Во–первых, и знатоки и любители античности часто забывают, что всякое мышление по самой своей природе всегда есть некоторого рода обобщение и очень часто стремится к предельным обобщениям. Если мы говорим, что античное мышление базируется на интуициях живого и одушевленного человека или, точнее сказать, на интуициях человека в его природной данности, то есть на интуициях человеческого тела, то подобного рода наблюдение еще не есть продукт мышления, а пока всего только чувственно–материальная интуиция. Но и античная культура и всякая другая культура никогда не ограничиваются только такими (хотя и основными, но пока все еще слишком элементарными) интуициями. На основе этих интуиций тут же вырастает и соответствующее мышление. Но мышление всегда есть обобщение, и часто даже предельное обобщение. Но как понимать это предельное обобщение? Если чувственно–материальное обобщение необходимым образом налагает свою печать и на результат этого обобщения, то и получается, что предельным обобщением в этих условиях является космос, но такой, который тоже и вполне материален и вполне чувственно воспринимаем. Он – зримый и слышимый, даже осязаемый и обоняемый, даже вкусовой. Правда, он продолжает быть ограниченным физическим телом, то есть он пространственно конечен. Но это не мешает его огромности, его неохватности и грандиозности. Но в таком случае исходная античная чувственно–материальная интуиция нисколько не унизительна для античности и вещевизм этой интуиции нисколько не мешает грандиозности определяемого ею космоса.

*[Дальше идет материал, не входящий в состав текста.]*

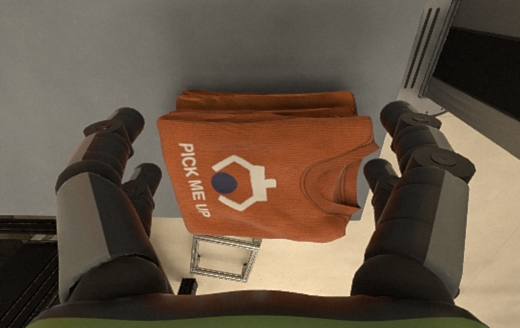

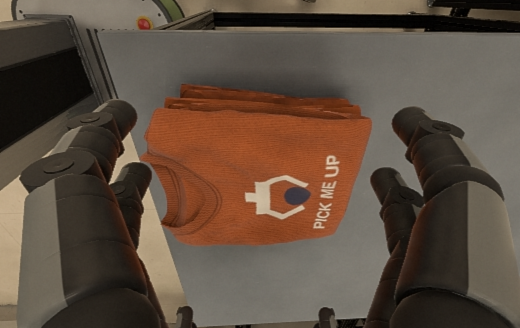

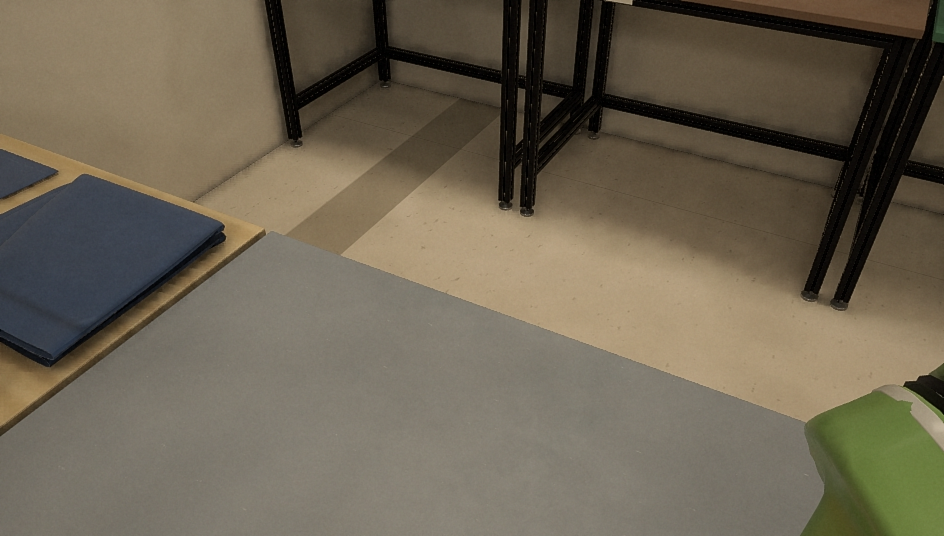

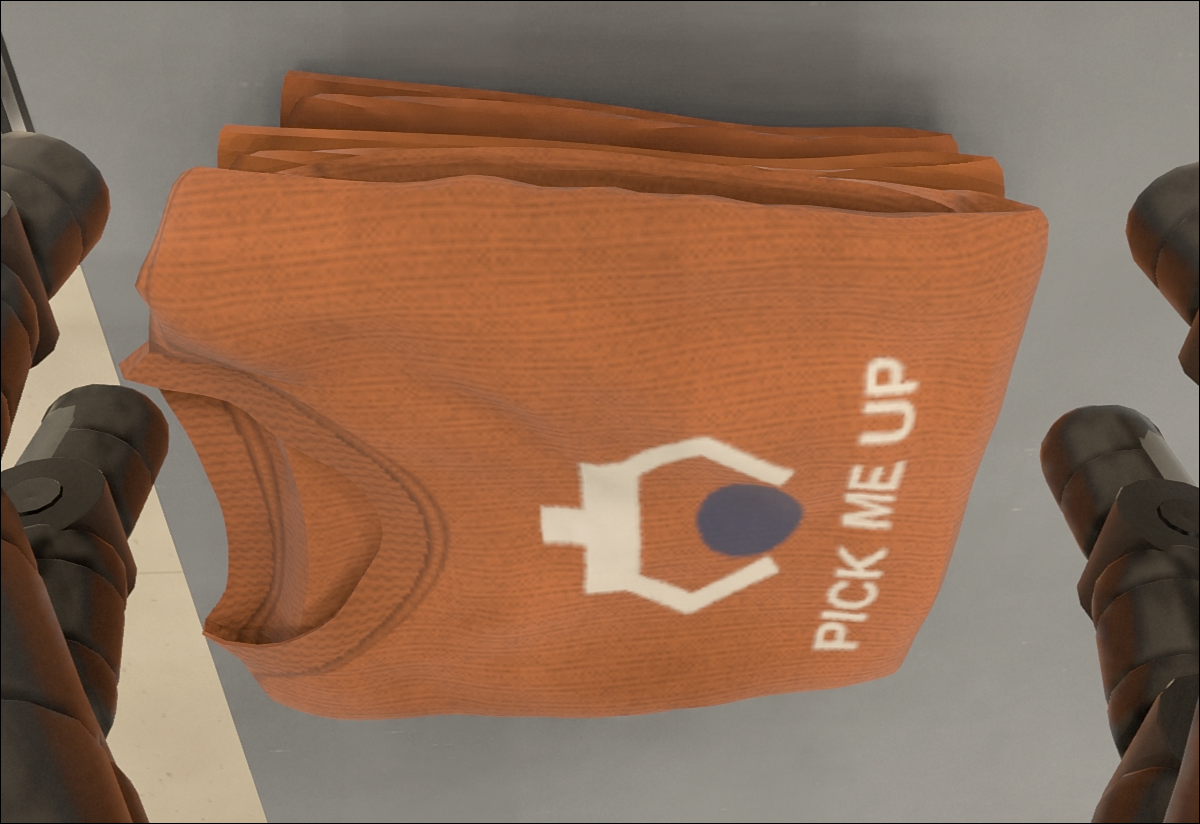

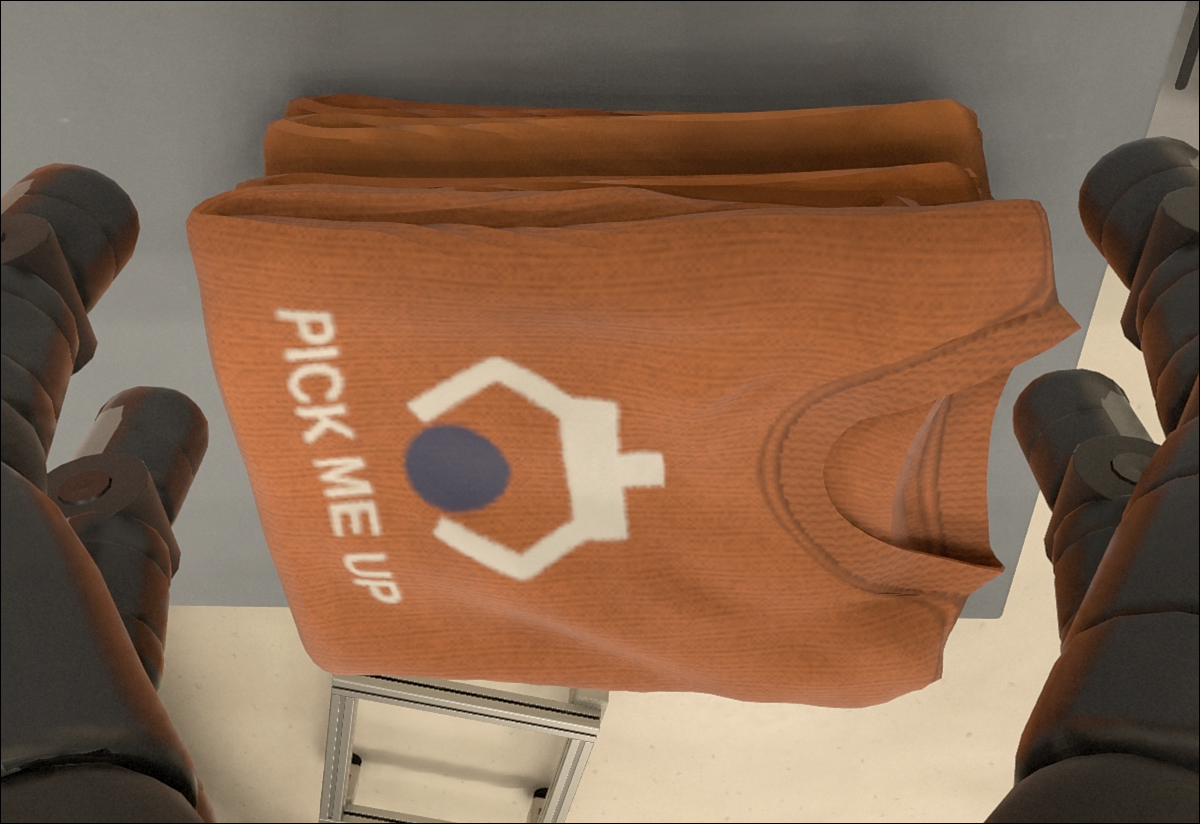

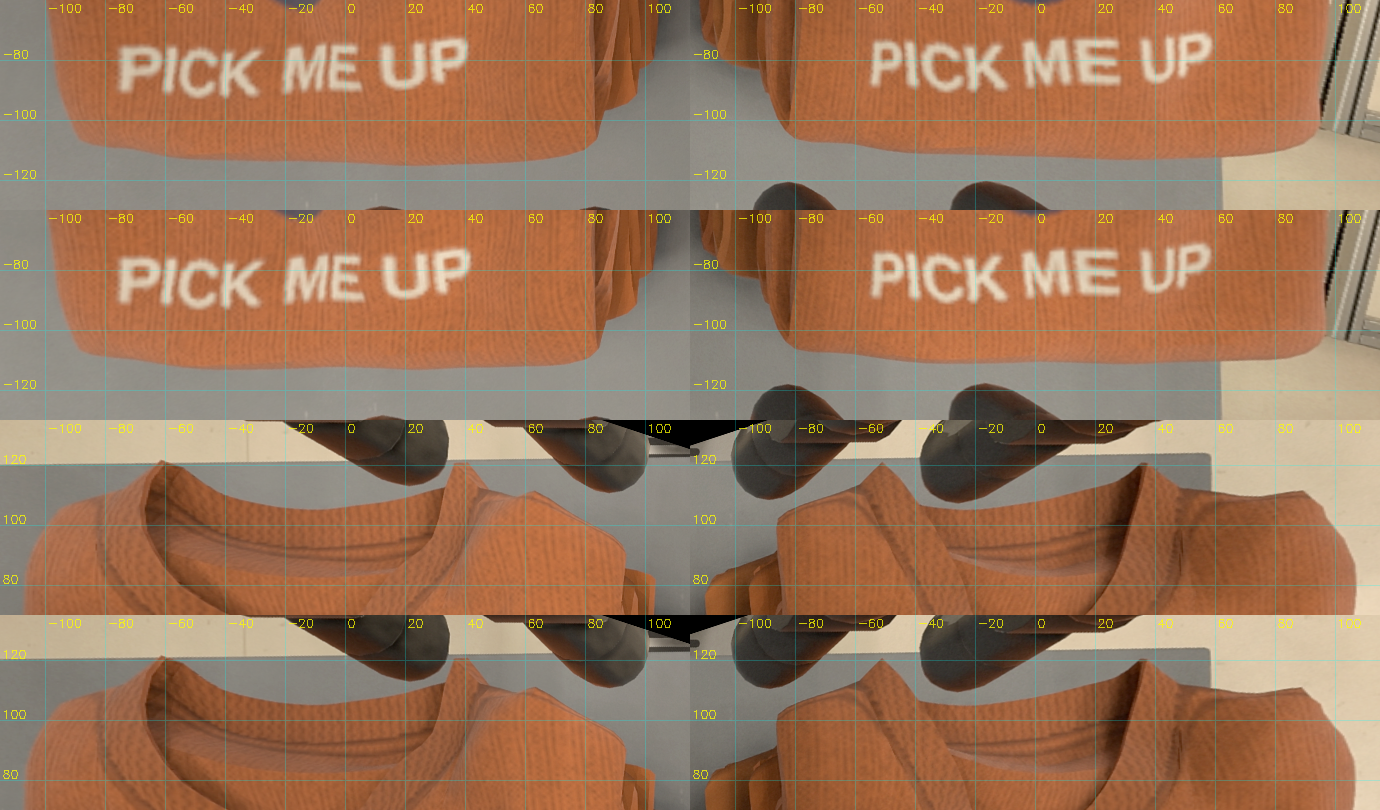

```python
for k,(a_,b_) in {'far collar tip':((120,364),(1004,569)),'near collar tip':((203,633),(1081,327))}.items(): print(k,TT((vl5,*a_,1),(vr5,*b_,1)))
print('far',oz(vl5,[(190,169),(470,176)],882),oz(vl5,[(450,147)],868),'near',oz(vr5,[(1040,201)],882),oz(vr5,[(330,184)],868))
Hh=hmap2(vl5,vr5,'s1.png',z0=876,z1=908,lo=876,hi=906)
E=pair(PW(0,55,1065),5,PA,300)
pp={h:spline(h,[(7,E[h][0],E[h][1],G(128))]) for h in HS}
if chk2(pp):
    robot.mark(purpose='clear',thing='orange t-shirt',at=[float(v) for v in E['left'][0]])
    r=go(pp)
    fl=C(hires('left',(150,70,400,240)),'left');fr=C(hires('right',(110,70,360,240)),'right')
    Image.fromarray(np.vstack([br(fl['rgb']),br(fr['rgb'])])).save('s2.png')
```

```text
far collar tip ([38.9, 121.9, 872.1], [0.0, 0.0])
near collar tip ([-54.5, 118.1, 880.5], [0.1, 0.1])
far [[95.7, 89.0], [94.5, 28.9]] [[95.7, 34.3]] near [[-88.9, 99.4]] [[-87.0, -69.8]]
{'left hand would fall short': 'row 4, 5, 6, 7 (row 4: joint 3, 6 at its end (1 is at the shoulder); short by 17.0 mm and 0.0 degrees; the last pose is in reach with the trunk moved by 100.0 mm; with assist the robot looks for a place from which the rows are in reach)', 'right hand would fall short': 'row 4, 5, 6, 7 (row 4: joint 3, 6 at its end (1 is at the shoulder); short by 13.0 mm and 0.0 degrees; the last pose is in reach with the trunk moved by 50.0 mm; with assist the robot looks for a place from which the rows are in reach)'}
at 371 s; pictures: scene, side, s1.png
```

Кроме того, указанные нами сейчас возражатели отличаются слабой памятью. Они забывают, что весь этот чувственно–материальный космос возникает в своей интуитивной форме как результат еще общинно–родовой формации. Они забывают, что этим космосом распоряжаются живые личности, то есть боги и демоны, которые тоже являются единственно возможными для тех времен законами все той же природы и все того же космоса. Поэтому вещевистски–интеллектуальный характер античного мышления отнюдь не мешает грандиозности, великолепию и красоте созерцательного в те времена, живого, одушевленного, разумного, хотя, правда, и насквозь материального, насквозь чувственного космоса. Надо только уметь обращаться с исходной чувственной интуицией и не оставлять ее на стадии не умеющего предельно обобщать животного.
Вторая причина для непонимания нашей характеристики рабовладельческого мышления – это постоянная склонность модернизировать античность, многовековая привычка навязывать ей те или другие идеалы последующих культур. Тот, кто считает недостаточным, наивным и слишком уж детским античное обожествление видимого неба и абсолютизирование движения звезд, тот, очевидно, находится на позициях абсолютного духа, с точки зрения которого чувственно–материальный космос действительно не есть абсолютная инстанция, так как есть еще и сверхприродная, сверхкосмическая, уже в подлинном смысле абсолютная личность, не как продукт и творение природы, а как ее создатель и промыслитель всей мировой истории. Попросту говоря, недовольство античным чувственно–материальным космосом диктуется просто стремлением христианизировать античность и находить в ней обязательно торжество абсолютно–личностных и абсолютно–духовных начал. Но тут уже ничего не поделаешь, и утешить таких модернистов и христианизаторов никак не возможно.
Даже Платон и Аристотель не шли дальше зрительно данного небесного свода. Они, правда, всячески старались обосновать этот видимый космос и формулировать царствующие в нем категории и законы. Но эти категории и законы были богами, и притом такими богами, что они оказывались персонажами самой смешной комедии. Разумеется, всякое предельное мышление доходит до таких обобщений, которые выше и отдельных вещей и, следовательно, простой их суммы. Но это предельное обобщение, будучи грандиозным и всеохватным, на самой большой абстрактной высоте, какую мы находим у неоплатоников, характеризовалось либо только арифметически, будучи всеохватным единством, либо эстетически–вещественно, будучи нерушимым и абсолютно сконцентрированным благом. Оно, как сказано, не имело ни имени, ни своей священной истории. Поэтому даже и на всех античных теориях первоединства лежала нерушимая печать внеличностного вещевизма, то есть печать рабовладельческого понимания человека либо просто как вещи, либо просто как вещевистского ее оформления.